Свернув в трубочку пластиковый пакет, Поля выскочила на улицу. Во второй половине дня стало теплее, и она почувствовала, что в кардигане даже жарко. Солнце ярким сочным светом заливало детскую площадку, изуродованную кое-где горбатыми гаражами-ракушками. Она села на лавочку и закурила. Мысли, роящиеся в голове, были неясными и смутными. С одной стороны, она понимала, что не надо идти на этот банкет, пусть даже в качестве «российского друга», а с другой — какое-то шестое чувство подсказывало ей, что все будет хорошо…

…На Рублево-Успенское шоссе Поля добралась только-только к пяти часам. Почему-то никак не ловилось такси до «Царской охоты». Она в своих серых лодочках на девятисантиметровой шпильке чуть ли не полчаса простояла на обочине, прежде чем водитель пронзительно красного «жигуленка» согласился подбросить ее туда. Всю дорогу он беспрерывно болтал и иронизировал над собственной машиной, имеющей на самом деле вид довольно непрезентабельный.

— К такому ресторану на шестисотом «мерсе» надо подъезжать, правильно? — вопрошал он, оглядываясь через плечо на заднее сиденье. — А то что же это такое получается! Красивая женщина в красивой одежде выходит из какого-то ободранного «динозавра»?.. Эх, друг, — он ласково проводил ладонью по рулевому колесу, — сдам я тебя когда-нибудь в металлолом! Вот попомни мои слова — сдам!..

— А вы когда-нибудь ужинали в «Царской охоте»? — поинтересовалась Поля, когда они уже выехали на финальную прямую.

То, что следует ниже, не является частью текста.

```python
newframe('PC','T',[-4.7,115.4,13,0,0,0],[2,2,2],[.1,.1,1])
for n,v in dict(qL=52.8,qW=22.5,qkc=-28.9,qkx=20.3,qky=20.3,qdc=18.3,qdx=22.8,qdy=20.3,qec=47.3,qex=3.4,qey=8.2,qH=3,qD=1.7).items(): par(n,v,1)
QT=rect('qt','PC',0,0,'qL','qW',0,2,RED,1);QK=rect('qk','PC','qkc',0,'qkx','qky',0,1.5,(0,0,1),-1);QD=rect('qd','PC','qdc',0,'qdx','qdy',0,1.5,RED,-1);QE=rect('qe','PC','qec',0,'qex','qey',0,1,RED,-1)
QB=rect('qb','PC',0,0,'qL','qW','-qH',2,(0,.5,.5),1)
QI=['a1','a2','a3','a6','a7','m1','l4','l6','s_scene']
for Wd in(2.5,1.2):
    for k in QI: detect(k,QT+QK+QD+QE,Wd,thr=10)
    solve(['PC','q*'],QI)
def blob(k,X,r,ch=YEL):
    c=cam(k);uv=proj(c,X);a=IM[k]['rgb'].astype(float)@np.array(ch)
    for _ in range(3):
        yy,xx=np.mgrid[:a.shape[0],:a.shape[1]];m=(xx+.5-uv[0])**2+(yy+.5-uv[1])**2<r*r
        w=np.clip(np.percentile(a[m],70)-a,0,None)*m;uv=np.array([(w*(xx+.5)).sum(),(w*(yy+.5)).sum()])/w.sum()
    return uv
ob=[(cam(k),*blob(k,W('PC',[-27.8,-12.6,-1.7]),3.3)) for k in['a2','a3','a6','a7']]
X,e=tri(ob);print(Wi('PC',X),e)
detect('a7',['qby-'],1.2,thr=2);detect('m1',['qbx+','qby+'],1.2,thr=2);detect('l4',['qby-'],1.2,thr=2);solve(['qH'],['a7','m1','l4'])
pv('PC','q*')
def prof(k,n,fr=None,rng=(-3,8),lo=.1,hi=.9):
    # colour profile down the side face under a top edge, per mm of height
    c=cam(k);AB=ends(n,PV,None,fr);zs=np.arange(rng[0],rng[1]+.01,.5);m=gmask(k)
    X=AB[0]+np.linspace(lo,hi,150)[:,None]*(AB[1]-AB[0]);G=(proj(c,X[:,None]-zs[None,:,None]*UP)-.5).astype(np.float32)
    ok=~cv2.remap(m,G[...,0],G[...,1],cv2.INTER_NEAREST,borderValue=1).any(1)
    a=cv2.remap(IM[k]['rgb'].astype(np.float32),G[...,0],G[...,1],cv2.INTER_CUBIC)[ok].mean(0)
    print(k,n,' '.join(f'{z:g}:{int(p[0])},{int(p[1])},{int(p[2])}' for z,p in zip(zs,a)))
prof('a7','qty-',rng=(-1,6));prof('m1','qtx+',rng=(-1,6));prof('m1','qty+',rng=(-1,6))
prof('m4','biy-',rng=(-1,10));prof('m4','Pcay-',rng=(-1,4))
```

— А вы? — ответил водитель вопросом на вопрос.

— А что, не похоже?

— Честно говоря, не очень… Но это вам только плюс! Я ведь что про этот ресторан слышал: там, говорят, правительственные делегации принимают, иностранных гостей всяких, а из наших там только «новые русские» кушают. Так вот, на даму из этого общества вы совсем не похожи. Взгляд у вас не сытый!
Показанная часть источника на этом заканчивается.